端敏翁主看她反应就知道姜书渺还未曾将昨夜之事告之,虽然丢人,但如今自己有事相求,也顾不得其他了,只得如实相告。
萧意棠听完后脸色那叫一个精彩。
叶老夫人她见过,了解不多,只知道她常年念佛,跟自家婆母是一道的。可有人求佛是慈悲,有人是作恶心虚。
活活将一个孕妇抛井里掩埋这种丧尽天良的事,她也是头一遭听说。
女儿出个门满天下的杀妖,刚回来没两天,又开始捉鬼了。
按端敏的说法,那女鬼现在还在自家府上。
萧意棠整个人都麻了。
“你先起来。”
端敏翁主见她面无表情,心中便咯噔一声,全然没有拿乔逼迫的念头,老老实实的坐了下来。
萧意棠见她这模样倒也是真的怜惜。
从小丧父,又没个亲兄弟,好在母亲立得起来,可惜也已经过世。现在儿子丑事被自个儿女儿揭穿了,眼见着可能要保不住,也难怪会求到自己跟前。
萧意棠让竹风去叫女儿过来。
姜书渺很快来到正厅。
“娘。”
她也看见了端敏翁主,心里猜到了八九分。
萧意棠温柔的抱过女儿,“你昨晚去叶家了?”
姜书渺点头。
“叶家老太太杀人抛尸,亦歆姐姐就是撞了鬼,才招致的霉运。”
端敏翁主还不知道有这一出,闻言震惊脸。
女鬼蓝英还在她兜兜里待着,死之前她就知道叶老夫人嫌弃她出身低,又担心她一个侍女将来会惹少夫人不痛快,狠心杀她给人腾位置。她死后怨气太大,以至于迁怒了无辜的柳亦歆。
现在她只恨罪魁祸首。
萧意棠明白了,端敏倒是没有藏着掖着,该说的不该说的都说了。
端敏翁主紧张的捏紧帕子,心提到了嗓子眼儿。
姜书渺看向她,“你儿子软弱,没有担当,蓝英姐姐的死,他要负一半责任。”
端敏翁主也明白这个道理,“我知道他这次犯的错大了,蓝英死得无辜,她腹中的孩子也可怜。我原是很喜欢她的,也想让她留在嘉尧身边。虽然做不了正室,但凭着他们自小一起长大的情分,我也不会薄待了她。谁曾想…”
她话没说完,就被姜书渺打断。
“她莫名其妙死了,你可曾调查过?”
端敏翁主一哽,声音弱了下去。
“母亲不喜欢她,说怕她影响嘉尧说亲,已经将她送走,我…我也没办法。”
她虽是宗室女,可父母都没了,没有强大的娘家人给她撑腰,婆母占着长辈的身份,她也不敢忤逆。
萧意棠心中一叹。
身为当家主母,自己儿子的房里人怀了孕,儿子第一个告诉的是祖母而不是她,足见端敏在这个家的地位并不那么风光。

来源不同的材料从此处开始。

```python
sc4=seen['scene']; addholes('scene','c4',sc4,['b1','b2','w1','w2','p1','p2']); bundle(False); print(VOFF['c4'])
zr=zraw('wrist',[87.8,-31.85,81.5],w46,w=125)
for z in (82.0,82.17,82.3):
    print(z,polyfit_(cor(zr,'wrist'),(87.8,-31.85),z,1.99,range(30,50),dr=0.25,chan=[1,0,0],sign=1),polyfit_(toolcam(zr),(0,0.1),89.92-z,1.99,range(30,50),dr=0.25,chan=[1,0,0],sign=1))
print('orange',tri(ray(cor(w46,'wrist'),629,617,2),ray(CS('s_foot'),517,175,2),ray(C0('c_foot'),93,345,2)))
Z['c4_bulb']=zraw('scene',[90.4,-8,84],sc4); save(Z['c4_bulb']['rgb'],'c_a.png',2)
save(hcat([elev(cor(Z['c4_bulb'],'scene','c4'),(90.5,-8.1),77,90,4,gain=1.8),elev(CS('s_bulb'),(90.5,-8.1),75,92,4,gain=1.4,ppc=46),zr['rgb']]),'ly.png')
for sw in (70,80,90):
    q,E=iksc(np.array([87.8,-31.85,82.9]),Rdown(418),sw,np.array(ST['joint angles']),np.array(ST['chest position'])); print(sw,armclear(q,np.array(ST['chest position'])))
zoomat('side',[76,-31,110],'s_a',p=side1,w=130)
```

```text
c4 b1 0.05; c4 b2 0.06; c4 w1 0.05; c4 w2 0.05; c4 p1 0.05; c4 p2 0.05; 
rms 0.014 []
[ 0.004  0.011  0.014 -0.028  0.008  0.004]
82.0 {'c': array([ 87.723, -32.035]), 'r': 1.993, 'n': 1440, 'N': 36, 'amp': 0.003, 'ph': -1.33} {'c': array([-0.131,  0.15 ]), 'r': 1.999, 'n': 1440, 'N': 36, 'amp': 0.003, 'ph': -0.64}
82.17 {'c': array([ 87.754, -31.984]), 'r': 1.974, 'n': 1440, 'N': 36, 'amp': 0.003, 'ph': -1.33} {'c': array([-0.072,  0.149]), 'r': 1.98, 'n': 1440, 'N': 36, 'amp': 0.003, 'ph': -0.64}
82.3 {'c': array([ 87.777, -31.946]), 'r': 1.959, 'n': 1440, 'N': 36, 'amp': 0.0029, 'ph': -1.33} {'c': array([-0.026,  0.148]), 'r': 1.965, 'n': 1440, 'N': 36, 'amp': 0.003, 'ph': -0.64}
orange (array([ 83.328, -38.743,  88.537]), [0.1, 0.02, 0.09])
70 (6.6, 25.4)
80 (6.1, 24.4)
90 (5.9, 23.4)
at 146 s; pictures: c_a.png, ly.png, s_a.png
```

姜书渺则继续问,“那她后来请道士驱邪,你也不知吗?”
端敏翁主苦笑,“母亲只说家里不干净,我并不知其中缘由。若非昨夜见了蓝英的鬼魂,我至今不知她已身死。”
婆母看着面慈,实则控制欲极强。
母亲在的时候还好,至少她顶着宗室女的名头,圣上和太后怜惜她们母女凄苦,偶有照拂。
后来母亲过世,她彻底没了依仗。
好在膝下有子,丈夫对她也算敬重,日子还算过得去。偏生婆母觉得她善妒不肯容人,丈夫后院里连个妾室都没有。
她有苦难言。
婆母顾忌着母子情,不敢苛待她,却把她尚且年幼的儿子抱走了。理由是,让她能心无旁骛的主理中馈。
谁养的亲谁。
这话真真儿是没错的。
端敏翁主思及此,心中不无悲凉。
蓝英没忍住从姜书渺兜里飘了出来,“叶…叶嘉尧曾对我说过,他自小养在老太太身边,你整日只顾着和那些贵妇人打交道,很少关心她,更偏疼后来生的三少爷和五姑娘。他只有老太太疼,所以更亲近老太太。”
端敏翁主不可置信。
“他怎么会这么想?他是我十月怀胎所生,我怎能不疼?”
蓝英皱眉,“那你怎么都不去看他?”
端敏翁主一脸悲戚,“婆母嫌我空顶着个翁主的名头,没有强大的家族能给叶家提供助力,我才厚着脸皮与那些世家贵妇攀谈结交。只是没什么用,她便找各种理由阻止我见嘉尧。”
后来有了小儿子和小女儿,她的精力又被分走了许多。
萧意棠大白天见鬼,还是有点惊悚,不过想想从前跟在女儿身边的两只妖,又很快淡定下来。
“家家有本难念的经,你这些年也是不容易。”
端敏听了这话,心中所有委屈如洪水般喷涌而出,忍不住低声啜泣。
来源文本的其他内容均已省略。